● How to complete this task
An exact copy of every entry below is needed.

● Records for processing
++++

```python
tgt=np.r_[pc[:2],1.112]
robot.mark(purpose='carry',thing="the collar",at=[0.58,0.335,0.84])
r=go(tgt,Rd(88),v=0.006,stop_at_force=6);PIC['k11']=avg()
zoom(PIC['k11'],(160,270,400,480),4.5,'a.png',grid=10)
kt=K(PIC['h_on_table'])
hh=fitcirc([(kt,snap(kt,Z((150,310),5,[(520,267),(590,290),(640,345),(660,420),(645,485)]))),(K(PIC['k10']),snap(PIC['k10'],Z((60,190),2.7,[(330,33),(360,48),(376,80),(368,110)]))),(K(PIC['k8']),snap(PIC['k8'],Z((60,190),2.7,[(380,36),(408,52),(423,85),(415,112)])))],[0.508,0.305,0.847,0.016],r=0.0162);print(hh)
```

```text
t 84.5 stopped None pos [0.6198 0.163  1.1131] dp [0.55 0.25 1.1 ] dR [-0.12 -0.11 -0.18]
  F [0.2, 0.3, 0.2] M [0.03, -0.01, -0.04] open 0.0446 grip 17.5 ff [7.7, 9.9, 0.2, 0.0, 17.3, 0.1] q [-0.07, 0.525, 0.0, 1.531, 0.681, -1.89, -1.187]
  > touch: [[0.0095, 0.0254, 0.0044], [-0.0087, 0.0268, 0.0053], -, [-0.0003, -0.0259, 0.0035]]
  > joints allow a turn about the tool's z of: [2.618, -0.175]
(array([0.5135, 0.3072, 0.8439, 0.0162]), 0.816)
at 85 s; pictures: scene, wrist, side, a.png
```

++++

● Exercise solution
```python
tgt=np.r_[pc[:2],1.112]
robot.mark(purpose='carry',thing="the collar",at=[0.58,0.335,0.84])
r=go(tgt,Rd(88),v=0.006,stop_at_force=6);PIC['k11']=avg()
zoom(PIC['k11'],(160,270,400,480),4.5,'a.png',grid=10)
kt=K(PIC['h_on_table'])
hh=fitcirc([(kt,snap(kt,Z((150,310),5,[(520,267),(590,290),(640,345),(660,420),(645,485)]))),(K(PIC['k10']),snap(PIC['k10'],Z((60,190),2.7,[(330,33),(360,48),(376,80),(368,110)]))),(K(PIC['k8']),snap(PIC['k8'],Z((60,190),2.7,[(380,36),(408,52),(423,85),(415,112)])))],[0.508,0.305,0.847,0.016],r=0.0162);print(hh)
```

```text
t 84.5 stopped None pos [0.6198 0.163  1.1131] dp [0.55 0.25 1.1 ] dR [-0.12 -0.11 -0.18]
  F [0.2, 0.3, 0.2] M [0.03, -0.01, -0.04] open 0.0446 grip 17.5 ff [7.7, 9.9, 0.2, 0.0, 17.3, 0.1] q [-0.07, 0.525, 0.0, 1.531, 0.681, -1.89, -1.187]
  > touch: [[0.0095, 0.0254, 0.0044], [-0.0087, 0.0268, 0.0053], -, [-0.0003, -0.0259, 0.0035]]
  > joints allow a turn about the tool's z of: [2.618, -0.175]
(array([0.5135, 0.3072, 0.8439, 0.0162]), 0.816)
at 85 s; pictures: scene, wrist, side, a.png
```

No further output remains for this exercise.